Good practice is to include a rejection model in backtests (for example, a rejection probability that depends on order size and market volatility) and to run post‑trade analysis that inspects the difference in realised price moves for accepted versus rejected requests.

Risks and caveats

Last Look is a trade‑offs problem. It can allow LPs to offer tighter quoted spreads and deeper displayed liquidity because they have a final short check to limit loss from stale quotes and technical errors. At the same time it introduces execution uncertainty and can create an asymmetric information environment that, if misused, disadvantages liquidity takers.

There are legitimate concerns beyond simple rejections. If an LP pre‑hedges, or uses rejected requests to inform subsequent proprietary trading, that would be contrary to best practice and many industry codes. Conversely, not having Last Look does not guarantee better outcomes: LPs without it typically widen spreads or reduce available quantities to protect themselves, and that can increase cost for large or urgent trades.

Finally, measuring Last Look effects is difficult. Rejection rates depend on client behaviour, number of LPs in the panel, market volatility, order size, and routing logic. Two traders on the same platform but pushing different order types can see very different rejection patterns.
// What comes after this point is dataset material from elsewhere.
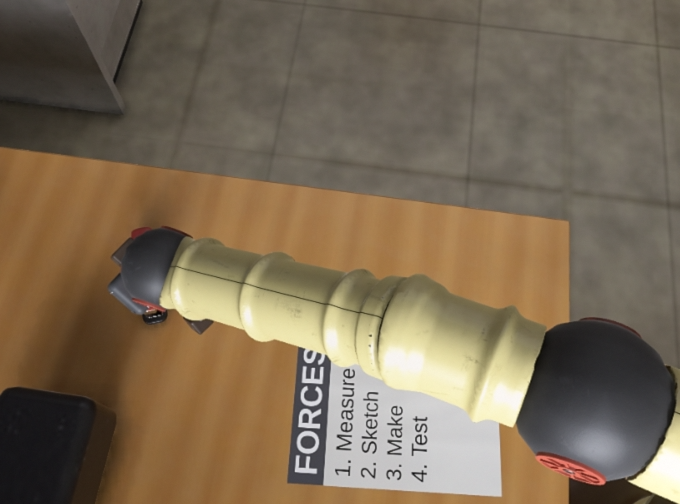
Trading carries risk, and none of the material here is personalised trading advice. If you suspect Last Look is affecting your execution quality, raise it with your execution provider and consider careful, data‑driven TCA before changing strategy.

Key takeaways

  • Last Look is an evaluation window LPs use to accept, reject, or improve a client’s trade request; longer windows and tighter thresholds raise rejection probability.
  • Many FX venues and LPs use Last Look; some pools are No‑Last‑Look — ask your broker for disclosures and trade‑level logs.
  • Rejections can raise effective costs even when quoted spreads are tight; measure rejection rates, timestamps, and post‑trade slippage as part of TCA.
  • Practical mitigations include changing order size/timing, routing to firm pools or multiple LPs, and negotiating execution settings with your provider.